Chained XXX Videos
Young couple's summer evening turns to disaster.
Knowing the Germans as I do, they'll no doubt change the mystique of car by making the car better, more drivable, dependable, reliable, and more livable, all while getting better fuel economy.
"How dare they! How could they! God save the queen!"
Ford bought Aston Martin and Jaguar then sold Aston Martin to venture capitalists, one from Kuwait, while BMW bought Mini Cooper. Now that Ford doesn't own them and no longer outfits them with the cheapish interior mechanicals of a Ford Focus, although they still own a large share of the company, Aston Martin is another car I'd buy if ever I could afford to buy one. I love Aston Martins.
What were the British thinking I wonder when selling off all of their automotive history and the cars that made all Brits proud to the highest bidder? What were the British having a car manufacturers sale or have the Brits gone mad, totally bonkers to sell their beloved Marques, Bentley, Rolls Royce, Jaguar, and Aston Martin? Maybe they needed the cash to pay for the royal wedding of Prince William and Kate Middleton and for the Queen's diamond jubilee. With much of their manufacturing base shipped overseas, is it any wonder why their economy is just as bad there as it is here. Soon the only cars sold will be made by the Chinese.
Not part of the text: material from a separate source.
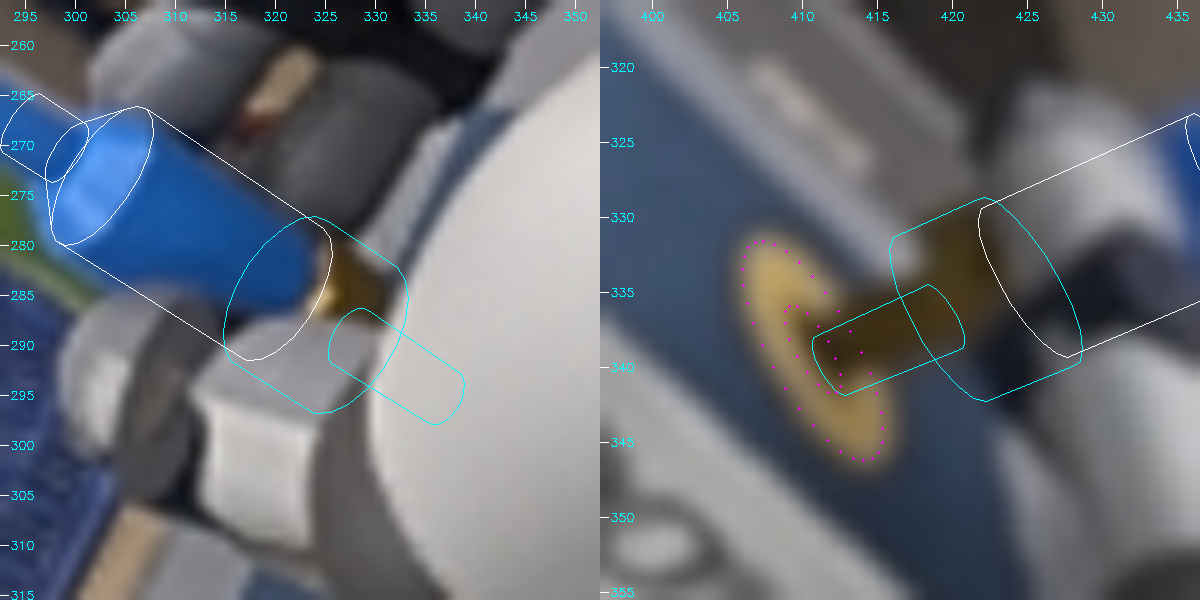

"Yes, every car comes with a fortune cookie. We never know what's inside the fortune cookie. One man had a coupon to trade his new Chinese reverse engineered car in for a real car, a Ford Mustang GT."
Except for Morgan and Land Rover, the manufacturer of the Range Rover, are the Brits now out of the new car manufacturing business? Except for the Queen and her love for Range Rovers and hunting birds with her dogs and shotgun out in the field, because of sky-high gas prices, nearly everyone across the pond drives a Fiat 500 anyway.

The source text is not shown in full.